Consider this: You walk into work tomorrow and your boss calls you into the office. There has risen a need for layoffs in the organization and unfortunately you are one of them.
Been there before? Or heard of people who have?
It’d suck, wouldn’t it? Not being able to afford what you need…right NOW?
It doesn’t have to be this way!
As we work to build a solid financial life there are a few items that must come first. And they may seem obvious, but I have to admit I know more than a few people who don’t participate in these.
The first and most important of these is called saving. It’s basic. It’s simple. It’s easy. But it does take some conscientious effort.
And more important than saving for vacation or a new laptop or TV (of course we’ll discuss those later) is saving for emergencies.
This is where the Emergency Fund comes in. Haven’t heard the term before? Maybe you could check out Dave Ramsey or a number of other personal finance bloggers! The Emergency Fund is the first thing you need to build up! Haven’t started? Today’s the day!
Most people take this view of Emergency Funds….
It’s a savings account set aside for, well, emergencies. Such as immediate car repair needs, immediate medical attention, immediate repairs on the house, etc., etc.
I tend to take a different view on them…(sue me. 😉
It’s a savings account set aside for use if I lose my job or end up on extended leave-without-pay and can’t pay the bills and feed myself.
(Maybe my view is a little extreme, but I think emergencies like car repairs, etc. can actually be foreseen to a certain extent.
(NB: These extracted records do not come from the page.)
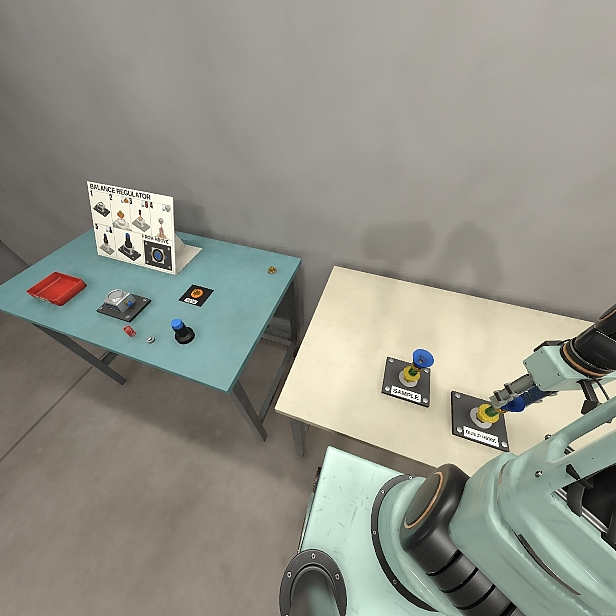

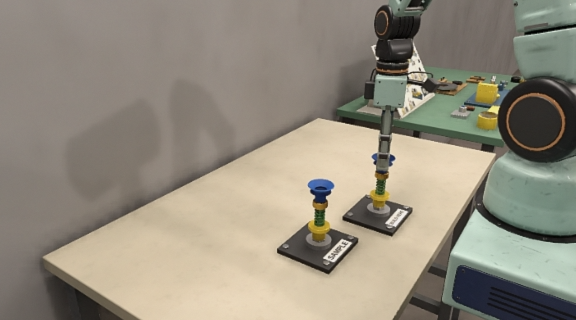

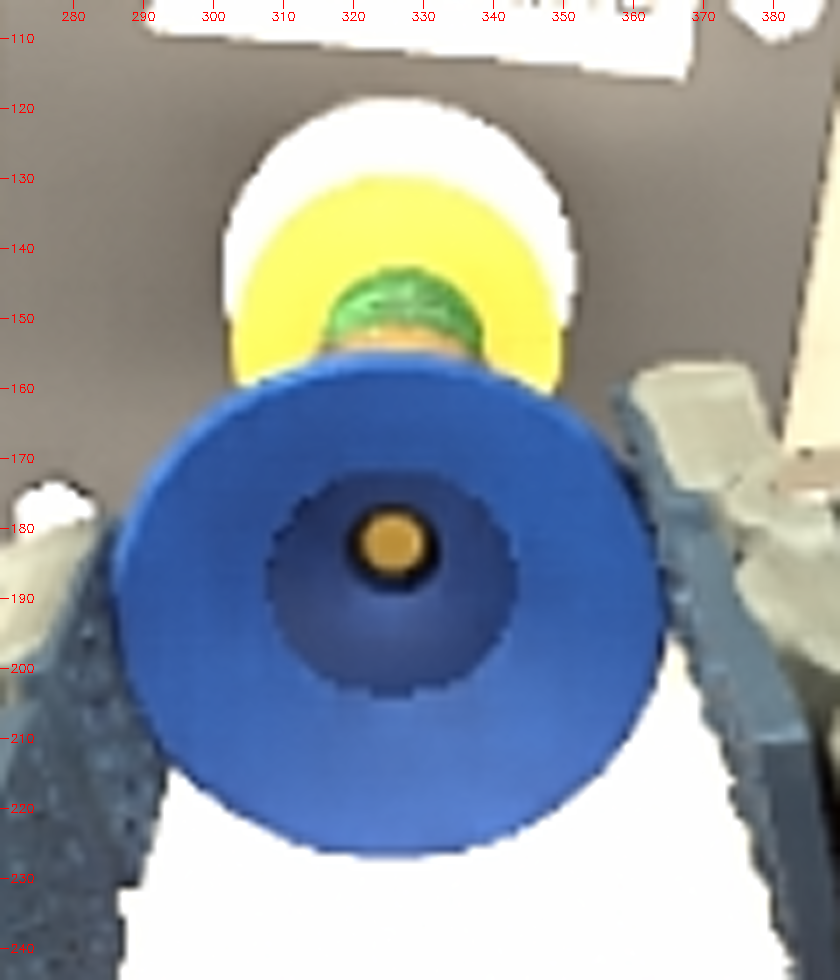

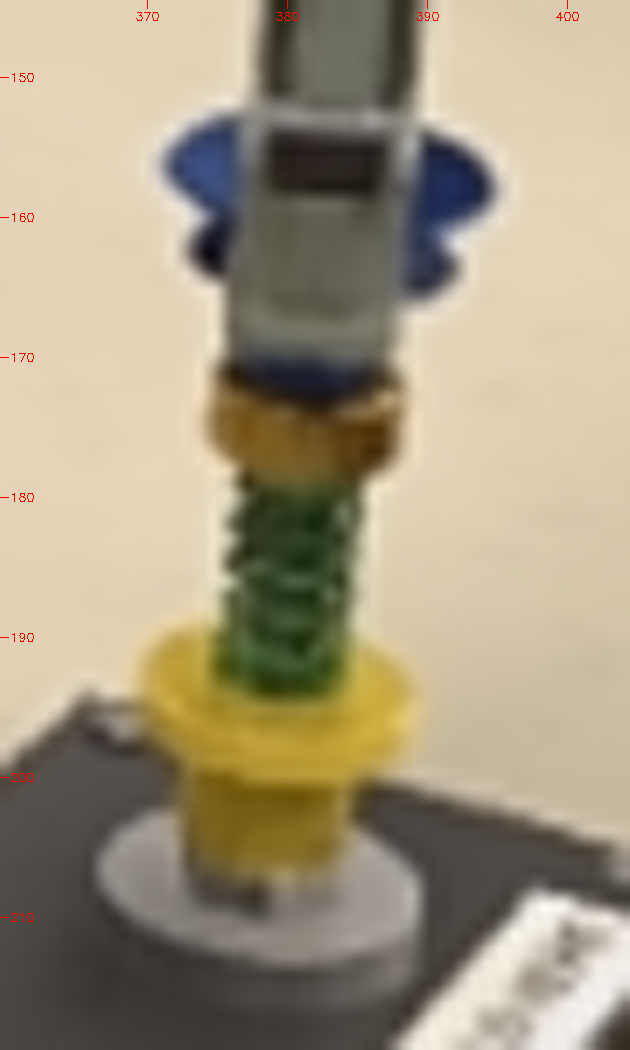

My car is 13 years old now, and I KNOW my car is going to need something done to it. I have a different savings fund for these called my “cash savings.”)
So how much should be in the Emergency (AKA: I-Don’t-Have-A-Source-Of-Income-But-Am-Looking-For-One) Fund?
Most professionals suggest 6-8 months of living expenses.
Sounds like a lot, huh? It is. But it’s better than not having any and being put out on the streets or having to move back in with your parents. 😉 Plus, you’ll just start “feeling” wealthier with that sitting in an account somewhere (making dividends of course) with your name on it. Hopefully you’ll never have to use it!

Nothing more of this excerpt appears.